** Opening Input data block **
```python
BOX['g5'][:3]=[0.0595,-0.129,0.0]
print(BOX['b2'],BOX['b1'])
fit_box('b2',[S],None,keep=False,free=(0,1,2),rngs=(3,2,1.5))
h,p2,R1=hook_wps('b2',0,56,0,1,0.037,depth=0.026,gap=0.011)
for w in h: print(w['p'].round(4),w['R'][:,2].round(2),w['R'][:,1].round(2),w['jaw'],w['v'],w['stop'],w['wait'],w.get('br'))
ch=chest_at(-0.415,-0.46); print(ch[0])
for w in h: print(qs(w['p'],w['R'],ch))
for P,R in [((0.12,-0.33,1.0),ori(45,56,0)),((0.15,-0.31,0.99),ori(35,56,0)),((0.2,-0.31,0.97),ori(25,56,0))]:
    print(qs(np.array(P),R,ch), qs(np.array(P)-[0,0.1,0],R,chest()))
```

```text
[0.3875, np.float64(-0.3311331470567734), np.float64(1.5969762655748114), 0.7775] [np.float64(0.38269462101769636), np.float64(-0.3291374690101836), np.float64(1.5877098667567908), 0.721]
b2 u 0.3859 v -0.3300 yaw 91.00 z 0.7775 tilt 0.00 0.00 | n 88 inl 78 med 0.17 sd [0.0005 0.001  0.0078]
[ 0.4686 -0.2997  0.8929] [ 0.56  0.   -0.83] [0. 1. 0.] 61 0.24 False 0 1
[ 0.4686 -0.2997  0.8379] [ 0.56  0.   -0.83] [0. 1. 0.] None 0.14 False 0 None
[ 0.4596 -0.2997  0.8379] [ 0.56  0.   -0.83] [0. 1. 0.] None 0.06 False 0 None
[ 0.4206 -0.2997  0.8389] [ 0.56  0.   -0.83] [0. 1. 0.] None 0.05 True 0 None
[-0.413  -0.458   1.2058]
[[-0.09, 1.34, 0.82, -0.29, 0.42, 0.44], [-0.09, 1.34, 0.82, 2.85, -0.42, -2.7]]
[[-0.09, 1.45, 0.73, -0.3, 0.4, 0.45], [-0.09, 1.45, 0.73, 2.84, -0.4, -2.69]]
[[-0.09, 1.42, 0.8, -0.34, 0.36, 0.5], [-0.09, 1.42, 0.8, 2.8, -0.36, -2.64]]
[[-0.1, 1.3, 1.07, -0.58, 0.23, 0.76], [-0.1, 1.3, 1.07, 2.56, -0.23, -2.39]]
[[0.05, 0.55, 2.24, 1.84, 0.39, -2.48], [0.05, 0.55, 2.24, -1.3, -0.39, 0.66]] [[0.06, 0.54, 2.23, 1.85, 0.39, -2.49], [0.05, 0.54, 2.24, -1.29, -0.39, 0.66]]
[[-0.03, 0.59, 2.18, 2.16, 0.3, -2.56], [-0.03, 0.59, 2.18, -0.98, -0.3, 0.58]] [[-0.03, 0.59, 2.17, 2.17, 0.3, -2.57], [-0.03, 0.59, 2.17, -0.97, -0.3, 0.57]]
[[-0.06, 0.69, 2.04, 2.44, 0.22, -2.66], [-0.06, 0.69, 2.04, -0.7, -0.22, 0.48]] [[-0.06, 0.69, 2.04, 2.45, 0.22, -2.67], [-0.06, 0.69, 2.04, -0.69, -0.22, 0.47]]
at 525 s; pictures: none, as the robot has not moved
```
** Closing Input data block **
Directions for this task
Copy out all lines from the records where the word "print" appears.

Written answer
print(BOX['b2'],BOX['b1'])
for w in h: print(w['p'].round(4),w['R'][:,2].round(2),w['R'][:,1].round(2),w['jaw'],w['v'],w['stop'],w['wait'],w.get('br'))
ch=chest_at(-0.415,-0.46); print(ch[0])
for w in h: print(qs(w['p'],w['R'],ch))
    print(qs(np.array(P),R,ch), qs(np.array(P)-[0,0.1,0],R,chest()))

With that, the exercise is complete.